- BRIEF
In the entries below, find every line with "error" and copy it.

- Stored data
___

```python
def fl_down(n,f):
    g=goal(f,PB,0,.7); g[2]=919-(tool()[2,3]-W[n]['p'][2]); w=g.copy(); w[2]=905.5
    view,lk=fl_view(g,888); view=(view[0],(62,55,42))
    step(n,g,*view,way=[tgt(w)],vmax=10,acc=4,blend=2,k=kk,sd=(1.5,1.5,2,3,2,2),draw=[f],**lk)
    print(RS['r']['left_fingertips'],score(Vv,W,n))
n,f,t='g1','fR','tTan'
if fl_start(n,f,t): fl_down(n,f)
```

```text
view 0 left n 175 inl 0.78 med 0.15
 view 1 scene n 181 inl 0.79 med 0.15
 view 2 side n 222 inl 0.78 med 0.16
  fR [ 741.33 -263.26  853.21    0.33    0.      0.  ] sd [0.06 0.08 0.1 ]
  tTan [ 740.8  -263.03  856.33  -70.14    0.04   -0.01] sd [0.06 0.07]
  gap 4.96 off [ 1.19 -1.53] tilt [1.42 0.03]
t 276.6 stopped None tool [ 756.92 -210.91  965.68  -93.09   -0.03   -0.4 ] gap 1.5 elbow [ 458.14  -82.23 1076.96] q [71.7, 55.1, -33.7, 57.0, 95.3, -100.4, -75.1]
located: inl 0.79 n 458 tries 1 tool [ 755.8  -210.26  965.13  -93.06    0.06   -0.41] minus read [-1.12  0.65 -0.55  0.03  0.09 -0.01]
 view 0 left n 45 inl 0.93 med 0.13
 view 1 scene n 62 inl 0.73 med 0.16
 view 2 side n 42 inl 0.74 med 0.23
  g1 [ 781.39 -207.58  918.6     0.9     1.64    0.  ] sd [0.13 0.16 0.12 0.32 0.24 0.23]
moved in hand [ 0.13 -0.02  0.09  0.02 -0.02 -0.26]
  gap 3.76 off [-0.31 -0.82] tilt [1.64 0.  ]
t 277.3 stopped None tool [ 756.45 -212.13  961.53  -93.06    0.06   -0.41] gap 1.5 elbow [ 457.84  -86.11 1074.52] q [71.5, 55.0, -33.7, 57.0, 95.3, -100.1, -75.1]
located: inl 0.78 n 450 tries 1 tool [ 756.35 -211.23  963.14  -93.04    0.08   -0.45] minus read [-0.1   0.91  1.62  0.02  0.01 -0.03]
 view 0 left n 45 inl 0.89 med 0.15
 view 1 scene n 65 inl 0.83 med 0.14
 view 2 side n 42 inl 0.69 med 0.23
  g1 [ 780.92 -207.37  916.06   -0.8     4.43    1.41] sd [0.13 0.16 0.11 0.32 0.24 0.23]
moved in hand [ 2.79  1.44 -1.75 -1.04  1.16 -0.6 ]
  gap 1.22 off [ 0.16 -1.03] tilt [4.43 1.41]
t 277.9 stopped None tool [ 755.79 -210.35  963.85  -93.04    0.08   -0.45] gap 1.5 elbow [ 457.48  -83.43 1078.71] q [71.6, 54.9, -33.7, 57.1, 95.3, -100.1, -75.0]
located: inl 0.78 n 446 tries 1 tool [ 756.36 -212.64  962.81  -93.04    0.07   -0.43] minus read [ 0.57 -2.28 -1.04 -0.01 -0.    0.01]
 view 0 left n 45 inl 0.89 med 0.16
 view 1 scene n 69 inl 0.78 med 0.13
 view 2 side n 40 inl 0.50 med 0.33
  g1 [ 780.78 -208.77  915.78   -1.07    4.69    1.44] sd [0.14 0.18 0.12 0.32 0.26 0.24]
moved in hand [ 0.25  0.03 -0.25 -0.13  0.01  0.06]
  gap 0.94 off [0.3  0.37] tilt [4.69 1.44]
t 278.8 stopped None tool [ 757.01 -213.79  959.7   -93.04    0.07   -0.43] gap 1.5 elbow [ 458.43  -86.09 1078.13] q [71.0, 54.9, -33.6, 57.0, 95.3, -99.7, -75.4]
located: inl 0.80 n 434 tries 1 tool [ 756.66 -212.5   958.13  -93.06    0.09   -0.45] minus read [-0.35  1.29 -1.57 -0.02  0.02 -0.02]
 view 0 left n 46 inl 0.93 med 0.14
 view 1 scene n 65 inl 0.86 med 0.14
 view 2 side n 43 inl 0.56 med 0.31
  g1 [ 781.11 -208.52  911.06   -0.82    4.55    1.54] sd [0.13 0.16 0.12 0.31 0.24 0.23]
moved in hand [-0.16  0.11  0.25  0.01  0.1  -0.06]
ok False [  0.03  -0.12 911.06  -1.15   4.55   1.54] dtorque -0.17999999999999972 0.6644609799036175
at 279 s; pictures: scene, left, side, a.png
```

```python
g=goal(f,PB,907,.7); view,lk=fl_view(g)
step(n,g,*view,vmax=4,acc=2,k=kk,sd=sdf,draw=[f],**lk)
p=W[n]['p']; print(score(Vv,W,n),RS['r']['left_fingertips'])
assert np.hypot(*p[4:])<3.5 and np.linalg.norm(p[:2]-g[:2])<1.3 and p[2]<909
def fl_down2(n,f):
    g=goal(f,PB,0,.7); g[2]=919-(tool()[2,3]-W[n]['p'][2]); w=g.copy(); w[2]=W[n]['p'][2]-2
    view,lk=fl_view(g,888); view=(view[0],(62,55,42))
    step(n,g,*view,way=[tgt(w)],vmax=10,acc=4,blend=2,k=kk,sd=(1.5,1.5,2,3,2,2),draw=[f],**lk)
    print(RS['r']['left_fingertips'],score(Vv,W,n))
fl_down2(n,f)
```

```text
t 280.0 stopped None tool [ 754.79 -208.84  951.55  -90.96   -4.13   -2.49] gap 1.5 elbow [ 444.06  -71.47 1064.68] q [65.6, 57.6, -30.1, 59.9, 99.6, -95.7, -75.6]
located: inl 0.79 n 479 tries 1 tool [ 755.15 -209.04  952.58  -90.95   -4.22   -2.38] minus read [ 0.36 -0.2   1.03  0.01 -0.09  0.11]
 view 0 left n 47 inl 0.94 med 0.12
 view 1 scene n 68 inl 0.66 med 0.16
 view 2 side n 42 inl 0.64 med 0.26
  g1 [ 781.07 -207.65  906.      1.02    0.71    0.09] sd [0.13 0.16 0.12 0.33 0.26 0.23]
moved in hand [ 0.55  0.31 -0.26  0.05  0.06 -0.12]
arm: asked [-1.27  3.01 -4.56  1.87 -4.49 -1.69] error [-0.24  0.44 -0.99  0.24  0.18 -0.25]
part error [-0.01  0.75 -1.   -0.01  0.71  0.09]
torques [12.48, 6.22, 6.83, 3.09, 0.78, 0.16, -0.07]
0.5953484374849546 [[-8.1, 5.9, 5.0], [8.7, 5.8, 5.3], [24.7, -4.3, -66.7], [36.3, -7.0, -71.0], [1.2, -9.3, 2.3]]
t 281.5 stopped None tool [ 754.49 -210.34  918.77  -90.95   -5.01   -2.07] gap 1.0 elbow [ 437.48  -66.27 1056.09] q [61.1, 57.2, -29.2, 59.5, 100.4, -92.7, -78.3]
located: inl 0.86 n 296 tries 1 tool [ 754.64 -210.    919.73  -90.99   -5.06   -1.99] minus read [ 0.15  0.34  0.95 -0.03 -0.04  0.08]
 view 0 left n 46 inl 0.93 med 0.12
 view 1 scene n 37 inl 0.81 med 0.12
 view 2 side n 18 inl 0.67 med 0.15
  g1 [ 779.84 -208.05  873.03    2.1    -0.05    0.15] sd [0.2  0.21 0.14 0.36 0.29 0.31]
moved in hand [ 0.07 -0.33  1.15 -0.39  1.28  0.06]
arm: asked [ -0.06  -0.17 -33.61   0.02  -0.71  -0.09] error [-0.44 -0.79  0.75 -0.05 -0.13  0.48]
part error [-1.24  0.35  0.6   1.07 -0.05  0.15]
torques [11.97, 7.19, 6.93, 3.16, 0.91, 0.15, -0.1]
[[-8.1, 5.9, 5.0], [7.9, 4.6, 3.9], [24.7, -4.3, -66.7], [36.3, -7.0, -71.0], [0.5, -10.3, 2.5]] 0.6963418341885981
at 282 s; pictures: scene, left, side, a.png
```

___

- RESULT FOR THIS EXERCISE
arm: asked [-1.27  3.01 -4.56  1.87 -4.49 -1.69] error [-0.24  0.44 -0.99  0.24  0.18 -0.25]
part error [-0.01  0.75 -1.   -0.01  0.71  0.09]
arm: asked [ -0.06  -0.17 -33.61   0.02  -0.71  -0.09] error [-0.44 -0.79  0.75 -0.05 -0.13  0.48]
part error [-1.24  0.35  0.6   1.07 -0.05  0.15]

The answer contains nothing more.